Отцу Амору не оставалось ничего, кроме как пожимать плечами и обещать, что никогда и ни за что не выгонит. А потом терпеть старосту в своем кабинете, который приходил якобы для того, чтобы поговорить о нуждах прихода, поинтересоваться, всем ли доволен отец Амор, одобрительно отозваться о последней проповеди, намекнуть, что не мешало бы в следующей высказать похвалы местной и центральной власти, а то как-то все больше о странном говорит отец Амор, о всяких там смирениях и кротостях, вере в будущее и в награды в ином мире. И так же туманно, неопределенно, но настойчиво выяснить: не собирается ли отец Амор приходить в себя и отказываться от этого своего увлечения? Помочь всем все равно не сможет, а люди эти – от них же никакой пользы, только вред. Вот тетушка Николь, к примеру, уверена, что не просто так у нее пропали простыни, и что их именно в приюте нужно искать, но только из уважения к отцу Амору не делает этого. Сам же староста всегда знал, а теперь еще и видит собственными глазами, что именно эти вот, из фулани, они же ни на что не способны, или вон те вот, из гофа, они же все как один не умеют писать. Староста умел изображать благородное негодование; отец Амор умел разыгрывать почтительное внимание. И категорично говорить «нет», когда собеседник решил, что отец Амор просто не сможет не сказать «да». Наблюдать за разочарованием во взгляде собеседника он не любил, хотя и понимал, что для утверждения победы не должен прятать глаза – этому он тоже учился. Что в совокупности и привело к тому, что у него сложилась забавная репутация – упрямца. Чудака. Блаженного. На старосту упрямство отца Амора производило забавное воздействие: он боялся. Чувствовал себя в присутствии простого, нищего, в общем-то, приходского священника, как попрошайка в присутствии вельможного князя. Отец Амор удивлялся суетливости старосты, пытался разобраться в ее причинах, снова и снова возвращался к боязливости, пытался свести ее к природной трусости старосты – чтобы не допустить самолюбования: мол, как же, его боятся, ух ты и здорово, отец Амор такой молодец. Посмеяться над этим было допустимо, но не более, пусть и хотелось вернуться ночью перед тем, как заснуть, хотя бы на пару моментов к растерянной и настороженной физиономии старосты – но нельзя. Не этому их учили в семинарии, и совсем иное отношение отец Амор сам для себя определял как верное. Впрочем, и староста не оставлял попыток укротить стихию и сдержать наплыв беженцев, и отец Амор не отступал от нее.
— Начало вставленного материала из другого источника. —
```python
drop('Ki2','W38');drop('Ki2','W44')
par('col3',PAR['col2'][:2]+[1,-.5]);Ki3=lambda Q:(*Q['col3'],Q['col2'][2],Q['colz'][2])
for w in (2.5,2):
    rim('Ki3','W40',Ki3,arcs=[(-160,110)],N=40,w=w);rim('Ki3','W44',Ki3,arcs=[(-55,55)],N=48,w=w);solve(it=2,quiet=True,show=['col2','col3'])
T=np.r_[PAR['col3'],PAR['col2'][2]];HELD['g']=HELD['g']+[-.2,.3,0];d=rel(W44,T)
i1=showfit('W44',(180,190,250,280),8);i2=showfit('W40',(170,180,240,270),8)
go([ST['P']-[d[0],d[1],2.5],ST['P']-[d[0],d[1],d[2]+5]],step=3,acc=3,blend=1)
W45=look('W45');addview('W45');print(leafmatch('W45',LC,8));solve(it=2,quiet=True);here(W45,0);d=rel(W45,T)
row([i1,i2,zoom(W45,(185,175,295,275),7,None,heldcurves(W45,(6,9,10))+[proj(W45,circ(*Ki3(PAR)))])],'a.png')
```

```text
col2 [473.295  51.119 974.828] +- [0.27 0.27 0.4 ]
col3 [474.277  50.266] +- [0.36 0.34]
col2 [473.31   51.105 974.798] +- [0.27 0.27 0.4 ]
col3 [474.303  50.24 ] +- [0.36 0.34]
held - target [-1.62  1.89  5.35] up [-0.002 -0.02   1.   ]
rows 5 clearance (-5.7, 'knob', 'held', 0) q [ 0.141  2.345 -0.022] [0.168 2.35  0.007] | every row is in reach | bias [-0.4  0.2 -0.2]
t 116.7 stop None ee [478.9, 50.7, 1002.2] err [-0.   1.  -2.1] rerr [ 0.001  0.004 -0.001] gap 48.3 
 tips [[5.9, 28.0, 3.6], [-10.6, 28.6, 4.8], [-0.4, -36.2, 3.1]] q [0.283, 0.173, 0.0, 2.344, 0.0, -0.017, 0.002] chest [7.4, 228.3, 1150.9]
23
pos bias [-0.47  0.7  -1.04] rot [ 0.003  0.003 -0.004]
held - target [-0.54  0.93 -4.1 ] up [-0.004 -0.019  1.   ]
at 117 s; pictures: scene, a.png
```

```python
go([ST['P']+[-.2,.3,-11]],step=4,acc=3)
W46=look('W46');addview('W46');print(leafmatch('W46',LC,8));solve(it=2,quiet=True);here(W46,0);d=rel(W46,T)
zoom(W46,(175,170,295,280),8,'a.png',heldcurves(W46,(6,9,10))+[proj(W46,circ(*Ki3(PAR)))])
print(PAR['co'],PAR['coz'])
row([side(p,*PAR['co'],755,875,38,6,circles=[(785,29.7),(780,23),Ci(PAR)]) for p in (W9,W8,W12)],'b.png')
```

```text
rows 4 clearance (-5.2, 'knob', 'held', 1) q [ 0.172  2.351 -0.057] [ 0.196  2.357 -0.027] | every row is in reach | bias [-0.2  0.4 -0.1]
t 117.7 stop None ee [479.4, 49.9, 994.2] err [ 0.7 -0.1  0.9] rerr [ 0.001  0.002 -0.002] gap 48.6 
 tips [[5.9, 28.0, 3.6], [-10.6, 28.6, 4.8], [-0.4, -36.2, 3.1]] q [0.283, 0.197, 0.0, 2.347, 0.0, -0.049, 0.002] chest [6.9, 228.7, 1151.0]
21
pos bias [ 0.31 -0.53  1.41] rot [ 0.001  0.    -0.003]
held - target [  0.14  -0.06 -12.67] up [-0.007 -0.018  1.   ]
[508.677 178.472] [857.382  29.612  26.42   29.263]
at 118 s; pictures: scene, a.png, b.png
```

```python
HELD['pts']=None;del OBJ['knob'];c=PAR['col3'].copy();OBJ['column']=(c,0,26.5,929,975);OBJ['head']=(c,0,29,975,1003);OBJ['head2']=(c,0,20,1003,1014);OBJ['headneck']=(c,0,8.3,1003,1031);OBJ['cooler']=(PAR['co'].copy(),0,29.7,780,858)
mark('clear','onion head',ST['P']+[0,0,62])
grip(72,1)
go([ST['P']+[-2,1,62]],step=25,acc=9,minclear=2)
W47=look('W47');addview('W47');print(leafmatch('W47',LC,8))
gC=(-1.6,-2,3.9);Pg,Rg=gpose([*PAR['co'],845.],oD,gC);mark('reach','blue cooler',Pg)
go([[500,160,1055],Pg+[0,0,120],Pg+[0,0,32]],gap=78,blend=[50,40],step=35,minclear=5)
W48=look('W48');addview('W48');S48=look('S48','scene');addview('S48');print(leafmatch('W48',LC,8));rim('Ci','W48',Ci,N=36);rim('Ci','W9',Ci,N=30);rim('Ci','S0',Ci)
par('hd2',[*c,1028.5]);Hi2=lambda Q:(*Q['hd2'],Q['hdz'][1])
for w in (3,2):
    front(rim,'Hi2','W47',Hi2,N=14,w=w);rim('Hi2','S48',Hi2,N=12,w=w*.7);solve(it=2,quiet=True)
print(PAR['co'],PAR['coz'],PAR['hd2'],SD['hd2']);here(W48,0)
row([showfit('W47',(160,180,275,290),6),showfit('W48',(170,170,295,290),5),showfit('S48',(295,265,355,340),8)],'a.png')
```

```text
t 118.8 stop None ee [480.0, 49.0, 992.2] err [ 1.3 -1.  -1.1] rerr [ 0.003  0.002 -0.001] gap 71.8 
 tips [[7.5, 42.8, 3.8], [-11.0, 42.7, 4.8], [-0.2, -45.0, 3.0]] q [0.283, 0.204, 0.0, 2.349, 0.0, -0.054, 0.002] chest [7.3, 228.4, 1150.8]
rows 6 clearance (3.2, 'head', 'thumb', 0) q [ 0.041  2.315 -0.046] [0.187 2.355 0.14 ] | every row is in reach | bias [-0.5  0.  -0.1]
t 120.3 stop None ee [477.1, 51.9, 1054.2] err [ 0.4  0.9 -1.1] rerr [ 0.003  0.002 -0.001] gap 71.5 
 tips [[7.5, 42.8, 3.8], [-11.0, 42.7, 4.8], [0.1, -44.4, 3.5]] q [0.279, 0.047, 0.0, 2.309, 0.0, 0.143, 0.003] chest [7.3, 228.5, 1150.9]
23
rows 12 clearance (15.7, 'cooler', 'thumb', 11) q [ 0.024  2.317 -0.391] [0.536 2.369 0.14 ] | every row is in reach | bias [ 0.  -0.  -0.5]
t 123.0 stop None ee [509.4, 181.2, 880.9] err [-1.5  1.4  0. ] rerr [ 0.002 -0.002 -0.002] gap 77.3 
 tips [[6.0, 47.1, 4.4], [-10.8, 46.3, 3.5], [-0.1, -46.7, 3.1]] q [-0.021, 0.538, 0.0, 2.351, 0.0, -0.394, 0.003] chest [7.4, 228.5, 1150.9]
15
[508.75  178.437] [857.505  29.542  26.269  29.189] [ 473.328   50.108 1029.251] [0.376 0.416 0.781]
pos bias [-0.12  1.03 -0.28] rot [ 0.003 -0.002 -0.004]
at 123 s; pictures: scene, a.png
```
Ему все казалось, что очередная партия беженцев, которых привозили горняки, или которая сама добиралась – «Нам рассказали, что у вас можно побыть пока… пока там у нас не станет лучше», будет самой трагичной. Отец Амор с трудом заставлял себя помнить о примитивнейшей гигиене – хотя бы руки мыть и обрабатывать дезинфектантом, потому что страх подхватить не очень вредную инфекцию тускнел и осыпался порохом. Он все думал, что предыдущая горстка горемык была самым ужасным, что он видел в своей жизни – ан нет. Он думал, что ран навидался всяких и ничему не удивится – ан нет. Что до него добредали из таких уголков, о которых помнили человек пять-семь от силы, а административные ресурсы так и вообще не знали, и это наверняка последний такой неразведанный заповедник – и выяснялось, что есть еще один, и еще один. И жители деревни, часть из которых с гордо поднятыми головами, вызывающе, посреди улицы отправляла детей помогать отцу Амору. Были другие – те провожали их угрюмыми взглядами, и отец Амор всерьез опасался, что ребятам достанется за его идейность, и старался присматривать за ними с удвоенной силой.
Горняки пытались объяснить отцу Амору то, от чего сами терялись.
– Ну вот у нас в карьере – тут да, начальство сменилось. Были азиаты, с ними было хорошо. Были австралийцы, так тоже неплохо. А вот когда… – и говорящий непременно понижал голос, а другие рефлекторно оглядывались в поисках бог весть какой опасности, – когда власти пришли, тогда нелегко стало. Но вы не думайте, отец Амор, мы понимаем, что для нашей страны нужно сырье, и что если мы не будем работать, то никто не сможет.
Остальные кивали головами, и все как один бросали скрытные взгляды по сторонам, чтобы удостовериться, что ничьи ненужные уши не слышали этих осуждающих интонаций.
– А откуда они идут-то? – глухо спрашивал отец Амор.
– С севера, – как что-то само собой разумеющееся, говорил Софиан. – И с востока. Этих мы подобрали, так они вроде как раз из… – вместо названия провинции хотя бы он просто кивал головой в сторону, откуда предположительно сбегала семья.
– Я не слышал, чтобы там было так уж плохо, – почти беззвучно замечал отец Амор.